The Single Life

Author: Jax Cassidy // Category: , ,
How funny that being single can be a blessing and a curse. You either get set up on bad blind dates or you find yourself being hit on by any weirdo with a pulse. Then you've got days when you come home to an empty place and the only socialization is you talking to your money tree about your work day. I normally enjoy the being a slob part without anyone nagging. I also enjoy the 'do whatever I want' attitude. It's a lot of fun to run around in your underwear and bounce on the bed when you're bored.

I am entertaining the thought of a pet but, of course, I can hear my friends screaming "NO!!!!!!!!!" Do I look like I can't handle a pet?? Don't answer that. LOL

I'll say the worst part of being single is the lonely days. Days where you listen to morose music by bitter singers who has been raked through the coals by a bad relationship...you come home to a bottle of wine and no one to tell about your day to. It's a total different ballgame gabbing with your friends on the phone for a few hours, but sometimes you just want the company. I'm not really whining about being single...seriously, I'm just saying that the lonliness never goes away. Or does it?

Please, no more blind dates. I've got a lot to offer and I hope that those considering setting me up should realize I have high standards. A rich man would help my cause at the moment....is that shallow? LOL

3 Responses to "The Single Life"

angeleque Says :
5:21 PM

I can totally relate.

But of course, my situation is slightly different, divorce not final.

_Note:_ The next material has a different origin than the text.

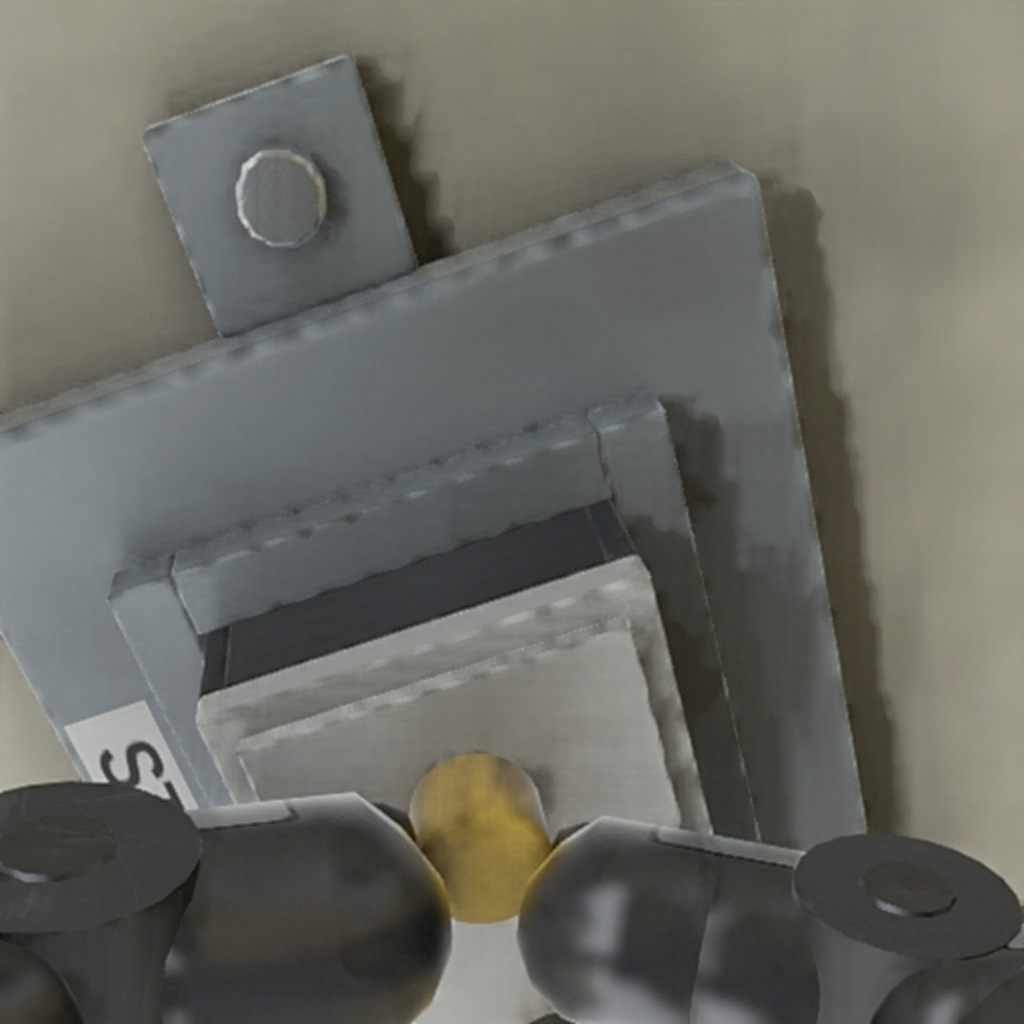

My friends think I should date, but I have this wierd (honor marriage vows/still technically married) hang-up. And my life is complicated enough.

Even though he did give me his "permission" to date. Nights are the loneliest, no one to snuggle up to, the dog usually abandons me halfway though the night.

Jax Cassidy Says :
6:09 PM

I'm not officially divorced until the first week of December. I think it's fair to date once you move out. It's over. I was so comfortable with having someone around that I didn't realize how empty everything is. Hugging pillows is a great comfort...with a tub of Starbucks Coffee ice cream!!!! Sometimes I get sad, but for the most part I know things happen for a reason...so live life because it could easily be taken away from you.

Nancy Henderson Says :
6:46 PM

I know exactly how you feel. It's so hard being alone, but my problem too is when I'm with someone I long for the days when I was alone. I have no idea why. I guess it's from having less time to write. It's a strange thing. I think that's why I always end up ruining something good when I have it, because thoughts of wanting to have my own 'me' back come up, you know? Sigh...it leaves me with a lot of guilt. And yes, the loneliness never goes away. It gets better, but it's still there, especially after kissing so many frogs and never seeing your prince. Great post! Thanks for letting me know I'm not alone.